When my son was in school, I used to take him to a Native American flute festival (he used to play that type of flute) near Yosemite. One of the invited performers was a beautiful young lady who would always open her show telling us about her past struggles with depression, alcohol, and drug addiction. She said that, although she felt very ashamed of her behavior, she was unable to change it for a long time. One day, however, she almost died of an overdose, and after a few weeks in the hospital fighting for her life, she woke up feeling that she was not that caterpillar anymore: she had finally morphed into a butterfly, she was now free of addiction and was going to be able to fly.

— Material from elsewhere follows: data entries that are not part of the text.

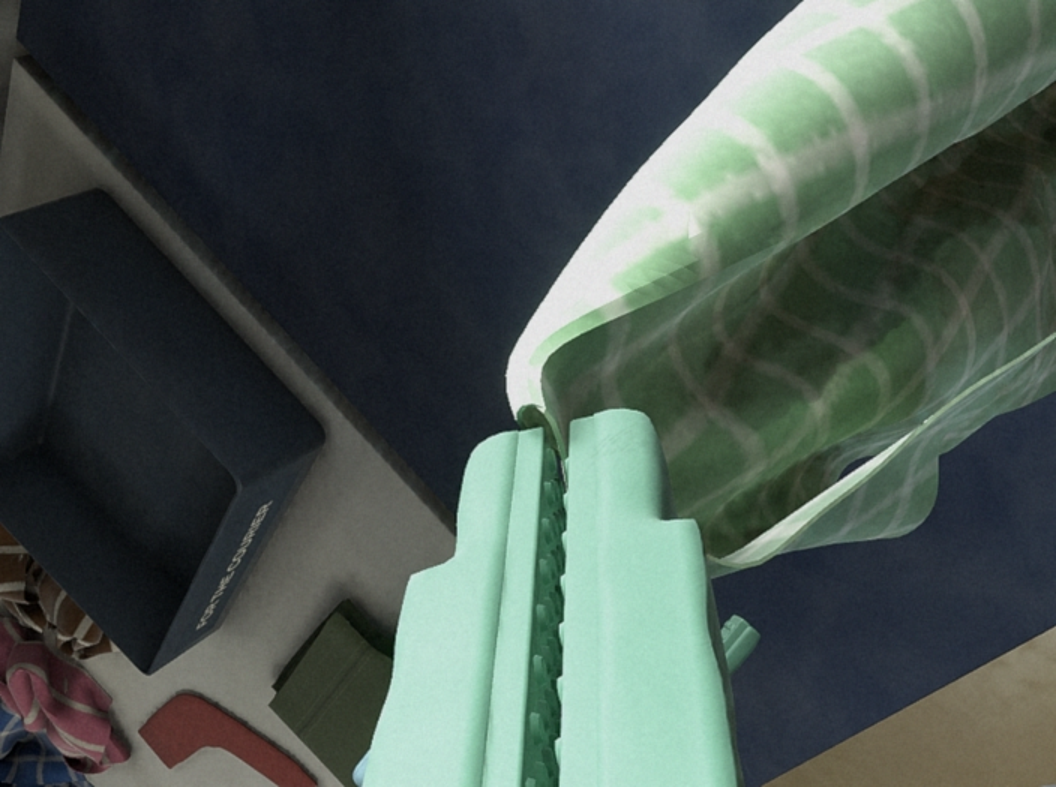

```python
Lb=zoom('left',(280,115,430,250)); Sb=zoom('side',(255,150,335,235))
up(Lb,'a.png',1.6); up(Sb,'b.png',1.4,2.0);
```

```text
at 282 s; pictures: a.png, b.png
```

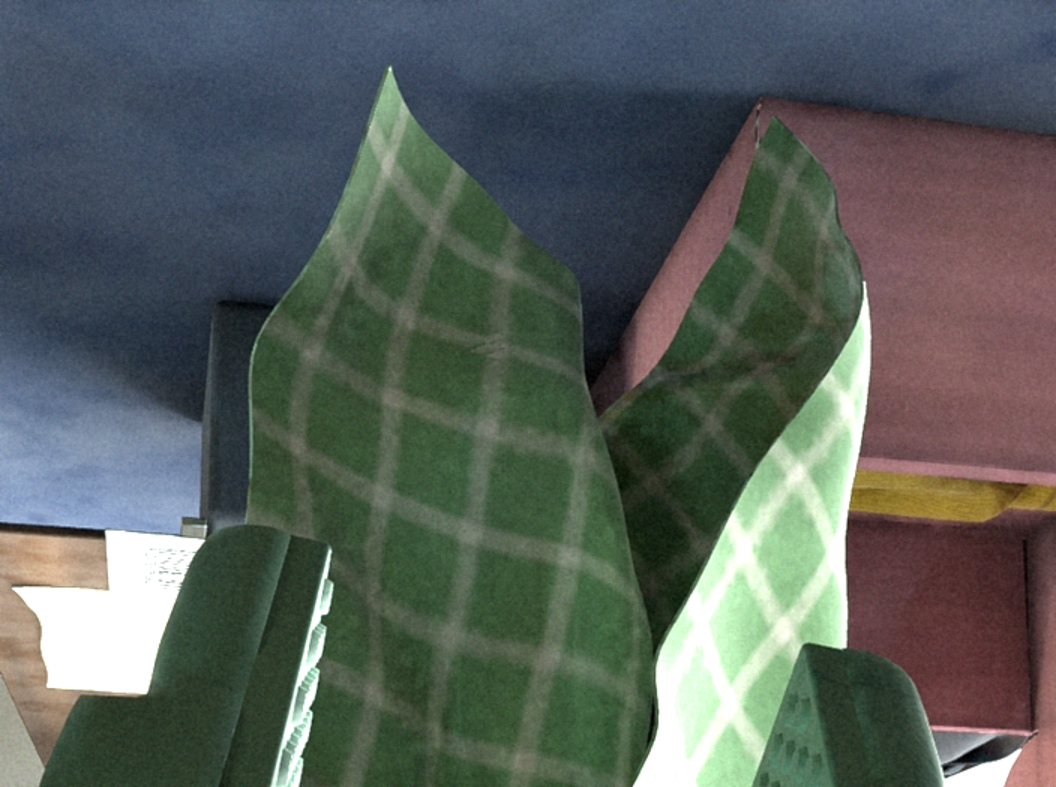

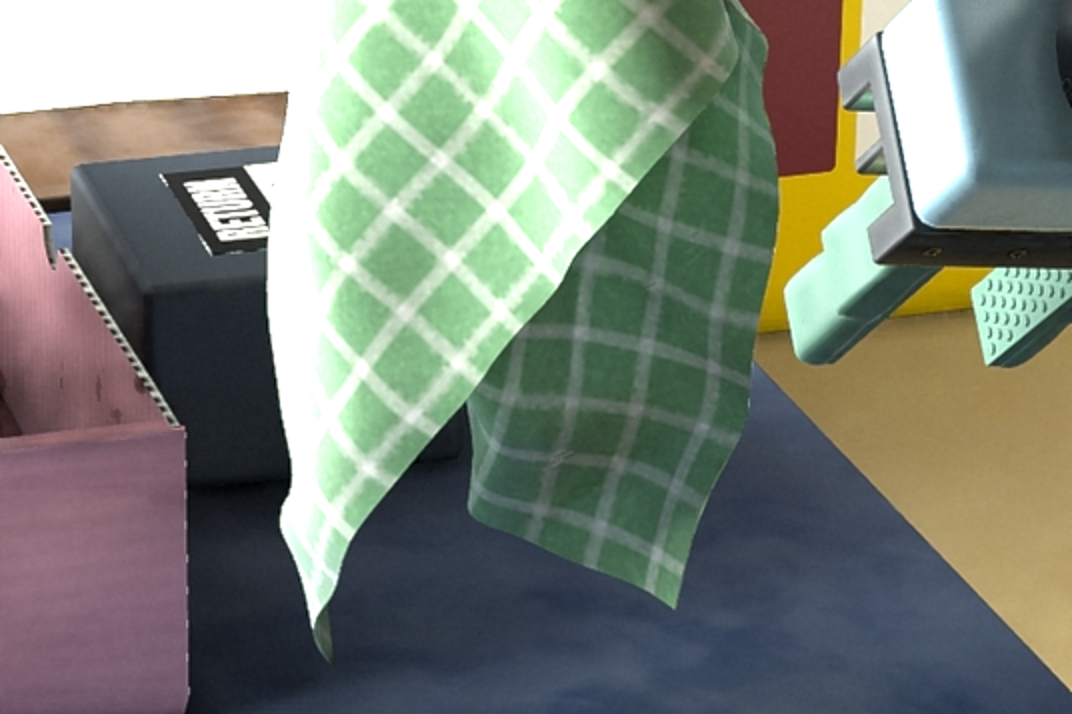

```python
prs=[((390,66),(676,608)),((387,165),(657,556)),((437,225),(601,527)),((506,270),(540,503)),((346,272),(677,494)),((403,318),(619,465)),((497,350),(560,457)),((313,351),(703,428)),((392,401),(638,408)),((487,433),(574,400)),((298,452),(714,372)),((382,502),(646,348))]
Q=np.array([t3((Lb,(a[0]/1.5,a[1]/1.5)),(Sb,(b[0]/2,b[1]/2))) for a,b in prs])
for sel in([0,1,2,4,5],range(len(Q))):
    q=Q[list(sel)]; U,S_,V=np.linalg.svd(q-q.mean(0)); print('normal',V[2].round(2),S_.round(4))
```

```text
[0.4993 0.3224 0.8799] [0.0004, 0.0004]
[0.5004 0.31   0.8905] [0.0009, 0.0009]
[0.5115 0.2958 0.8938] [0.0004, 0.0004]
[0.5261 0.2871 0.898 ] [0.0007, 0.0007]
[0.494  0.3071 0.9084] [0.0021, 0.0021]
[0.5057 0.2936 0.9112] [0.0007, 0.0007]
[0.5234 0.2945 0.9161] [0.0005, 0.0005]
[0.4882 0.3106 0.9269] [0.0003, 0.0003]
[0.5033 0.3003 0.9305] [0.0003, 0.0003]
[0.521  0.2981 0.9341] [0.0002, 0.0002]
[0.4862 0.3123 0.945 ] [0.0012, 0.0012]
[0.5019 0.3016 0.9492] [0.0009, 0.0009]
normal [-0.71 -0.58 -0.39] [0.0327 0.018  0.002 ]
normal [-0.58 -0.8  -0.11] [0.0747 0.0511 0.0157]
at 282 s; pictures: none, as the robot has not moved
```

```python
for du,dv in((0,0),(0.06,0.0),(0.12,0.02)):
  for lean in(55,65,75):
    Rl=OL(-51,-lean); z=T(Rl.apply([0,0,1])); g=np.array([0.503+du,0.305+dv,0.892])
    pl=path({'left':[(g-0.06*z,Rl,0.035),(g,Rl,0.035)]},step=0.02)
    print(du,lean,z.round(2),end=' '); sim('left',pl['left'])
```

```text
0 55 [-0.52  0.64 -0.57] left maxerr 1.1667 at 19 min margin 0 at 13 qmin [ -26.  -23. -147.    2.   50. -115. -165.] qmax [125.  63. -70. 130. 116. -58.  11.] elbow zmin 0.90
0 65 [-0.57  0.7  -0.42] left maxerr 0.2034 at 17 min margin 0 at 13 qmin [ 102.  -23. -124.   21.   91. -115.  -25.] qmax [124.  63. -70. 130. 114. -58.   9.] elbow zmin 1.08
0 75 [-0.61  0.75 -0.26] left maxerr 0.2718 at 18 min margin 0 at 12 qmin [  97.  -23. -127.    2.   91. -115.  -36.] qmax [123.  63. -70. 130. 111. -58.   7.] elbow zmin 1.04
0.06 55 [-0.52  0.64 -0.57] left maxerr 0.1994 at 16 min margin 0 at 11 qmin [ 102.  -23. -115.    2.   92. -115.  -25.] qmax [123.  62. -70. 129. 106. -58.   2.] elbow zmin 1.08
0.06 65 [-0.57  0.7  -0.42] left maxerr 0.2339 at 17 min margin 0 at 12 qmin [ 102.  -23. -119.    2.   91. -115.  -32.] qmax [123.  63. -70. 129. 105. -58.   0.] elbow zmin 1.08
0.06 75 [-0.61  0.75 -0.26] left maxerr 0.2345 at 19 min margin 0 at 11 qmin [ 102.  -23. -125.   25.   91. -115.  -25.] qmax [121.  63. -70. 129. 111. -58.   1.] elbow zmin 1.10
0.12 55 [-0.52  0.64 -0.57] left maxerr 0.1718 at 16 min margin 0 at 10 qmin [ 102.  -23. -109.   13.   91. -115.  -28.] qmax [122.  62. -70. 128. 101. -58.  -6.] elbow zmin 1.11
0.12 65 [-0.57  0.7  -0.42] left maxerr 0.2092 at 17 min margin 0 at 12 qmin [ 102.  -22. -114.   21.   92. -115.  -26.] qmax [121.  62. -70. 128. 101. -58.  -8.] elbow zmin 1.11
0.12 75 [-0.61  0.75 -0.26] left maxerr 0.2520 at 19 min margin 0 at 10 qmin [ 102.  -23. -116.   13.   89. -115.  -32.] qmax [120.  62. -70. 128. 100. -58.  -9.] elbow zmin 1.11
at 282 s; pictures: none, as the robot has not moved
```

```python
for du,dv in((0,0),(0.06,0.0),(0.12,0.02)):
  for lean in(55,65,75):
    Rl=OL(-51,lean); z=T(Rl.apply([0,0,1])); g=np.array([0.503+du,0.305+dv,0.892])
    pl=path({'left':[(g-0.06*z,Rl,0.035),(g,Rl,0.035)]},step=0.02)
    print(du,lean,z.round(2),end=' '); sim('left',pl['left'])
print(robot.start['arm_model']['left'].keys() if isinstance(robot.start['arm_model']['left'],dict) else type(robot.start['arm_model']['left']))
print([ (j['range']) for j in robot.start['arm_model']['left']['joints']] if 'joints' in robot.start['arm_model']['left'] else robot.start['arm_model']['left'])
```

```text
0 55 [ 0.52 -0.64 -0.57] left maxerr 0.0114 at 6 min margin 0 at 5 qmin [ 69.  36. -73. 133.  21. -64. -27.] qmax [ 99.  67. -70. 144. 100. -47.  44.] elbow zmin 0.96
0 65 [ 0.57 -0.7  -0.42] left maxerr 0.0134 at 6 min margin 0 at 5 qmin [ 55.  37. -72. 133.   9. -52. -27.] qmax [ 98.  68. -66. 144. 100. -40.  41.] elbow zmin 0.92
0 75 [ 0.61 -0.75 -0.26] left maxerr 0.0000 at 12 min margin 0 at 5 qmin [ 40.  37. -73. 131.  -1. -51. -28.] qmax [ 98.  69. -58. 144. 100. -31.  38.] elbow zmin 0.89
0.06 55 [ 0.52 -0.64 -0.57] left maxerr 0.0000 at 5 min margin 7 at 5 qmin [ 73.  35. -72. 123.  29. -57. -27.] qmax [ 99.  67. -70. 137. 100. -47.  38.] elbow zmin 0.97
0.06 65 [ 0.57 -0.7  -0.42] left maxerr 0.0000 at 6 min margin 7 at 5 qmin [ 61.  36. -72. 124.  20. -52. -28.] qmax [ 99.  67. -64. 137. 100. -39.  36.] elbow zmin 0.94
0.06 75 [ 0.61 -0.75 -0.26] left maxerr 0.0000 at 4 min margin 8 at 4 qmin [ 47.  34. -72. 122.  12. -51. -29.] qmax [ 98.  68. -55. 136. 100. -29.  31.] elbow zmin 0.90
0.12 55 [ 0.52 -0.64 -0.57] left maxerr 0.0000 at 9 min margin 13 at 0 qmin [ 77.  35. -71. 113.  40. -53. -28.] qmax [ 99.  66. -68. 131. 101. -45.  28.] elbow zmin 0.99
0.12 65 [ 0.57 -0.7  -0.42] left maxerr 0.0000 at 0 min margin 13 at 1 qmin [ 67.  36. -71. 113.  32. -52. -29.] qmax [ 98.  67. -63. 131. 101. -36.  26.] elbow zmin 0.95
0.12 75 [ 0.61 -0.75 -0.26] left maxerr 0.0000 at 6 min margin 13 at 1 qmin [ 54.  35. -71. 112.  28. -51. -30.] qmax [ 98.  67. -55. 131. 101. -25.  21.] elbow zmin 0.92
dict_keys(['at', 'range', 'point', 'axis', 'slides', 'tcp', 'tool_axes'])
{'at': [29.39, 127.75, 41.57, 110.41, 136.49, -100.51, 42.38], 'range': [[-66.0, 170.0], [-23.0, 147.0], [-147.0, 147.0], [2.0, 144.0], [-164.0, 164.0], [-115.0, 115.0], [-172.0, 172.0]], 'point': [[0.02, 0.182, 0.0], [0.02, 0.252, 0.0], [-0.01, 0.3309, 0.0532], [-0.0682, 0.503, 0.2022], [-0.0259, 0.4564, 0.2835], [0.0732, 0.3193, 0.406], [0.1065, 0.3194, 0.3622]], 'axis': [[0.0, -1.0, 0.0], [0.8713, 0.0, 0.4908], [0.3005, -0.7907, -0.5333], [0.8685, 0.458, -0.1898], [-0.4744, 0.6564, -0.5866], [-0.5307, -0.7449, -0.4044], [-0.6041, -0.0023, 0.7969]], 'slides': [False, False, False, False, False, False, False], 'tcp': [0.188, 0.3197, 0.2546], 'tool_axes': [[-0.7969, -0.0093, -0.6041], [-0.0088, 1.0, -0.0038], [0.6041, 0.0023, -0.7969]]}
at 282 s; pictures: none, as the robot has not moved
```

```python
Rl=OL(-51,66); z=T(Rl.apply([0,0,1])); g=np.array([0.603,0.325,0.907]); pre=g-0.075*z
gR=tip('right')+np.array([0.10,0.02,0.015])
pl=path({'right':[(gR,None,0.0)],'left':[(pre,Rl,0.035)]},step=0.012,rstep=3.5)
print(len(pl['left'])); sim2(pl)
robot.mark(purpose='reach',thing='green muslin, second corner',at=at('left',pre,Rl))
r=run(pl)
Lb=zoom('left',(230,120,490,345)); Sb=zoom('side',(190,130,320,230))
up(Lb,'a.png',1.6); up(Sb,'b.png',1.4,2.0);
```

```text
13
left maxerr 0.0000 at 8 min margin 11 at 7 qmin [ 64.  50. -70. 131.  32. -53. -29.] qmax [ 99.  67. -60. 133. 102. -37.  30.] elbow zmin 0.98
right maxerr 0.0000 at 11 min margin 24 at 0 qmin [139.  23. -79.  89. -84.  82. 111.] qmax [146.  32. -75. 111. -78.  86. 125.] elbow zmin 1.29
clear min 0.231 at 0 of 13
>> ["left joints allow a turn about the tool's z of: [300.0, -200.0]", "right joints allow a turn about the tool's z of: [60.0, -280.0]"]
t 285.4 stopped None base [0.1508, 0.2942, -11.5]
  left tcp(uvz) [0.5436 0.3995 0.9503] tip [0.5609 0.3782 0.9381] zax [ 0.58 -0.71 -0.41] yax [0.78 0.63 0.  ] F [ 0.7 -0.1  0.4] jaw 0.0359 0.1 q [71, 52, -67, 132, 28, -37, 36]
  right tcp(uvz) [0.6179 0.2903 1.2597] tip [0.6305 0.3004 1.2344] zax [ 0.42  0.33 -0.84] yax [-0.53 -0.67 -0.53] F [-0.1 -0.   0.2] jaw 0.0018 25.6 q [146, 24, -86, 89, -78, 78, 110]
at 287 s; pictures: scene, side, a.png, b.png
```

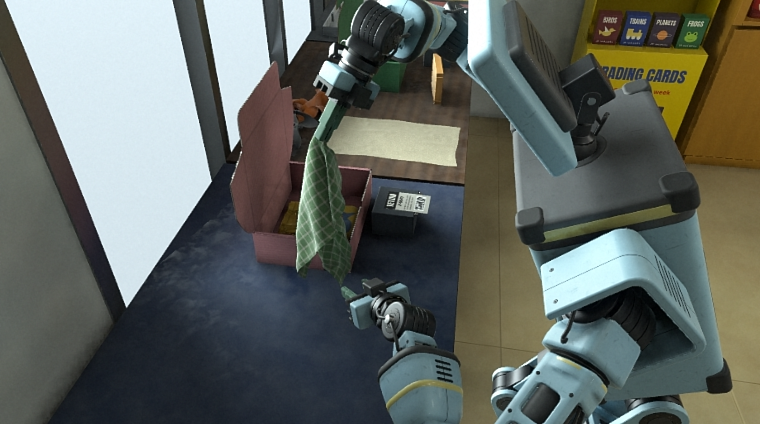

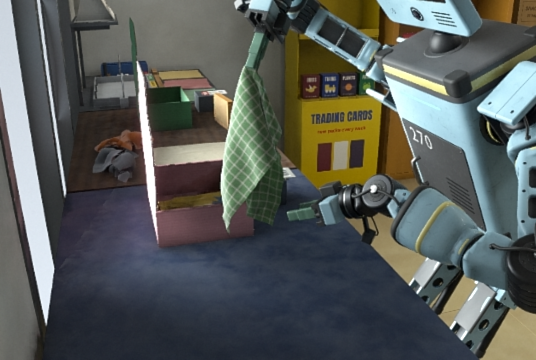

Although a metamorphosis like the one described above seems sudden, it is already happening before we notice it. But in order to meet the butterfly we are meant to become, we must accept and welcome our inner caterpillar.
A fellow entomologist who works for the University of California at Davis told me that people often call her asking how they can have more butterflies in their gardens. She must explain to them that, for this to happen, they need to leave the caterpillars alone. People are often shocked when they are reminded about the connection between an obnoxious destructive larva eating their precious ornamentals and the beautiful butterflies that visit their flowers.
During the past few years, the UC Davis arboretum has made a concerted effort to plant more milkweed on its grounds, hoping to welcome the caterpillars of the Monarch Butterfly. I was pleasantly surprised to find several of them on May 1st, on a chilly and windy morning, near the arboretum’s nursery (featured photograph).
The featured photo is the larva (caterpillar) of the Monarch Butterfly, and The photo below is an older photo of the adult, which first appeared in my blog on January 1st, 2022.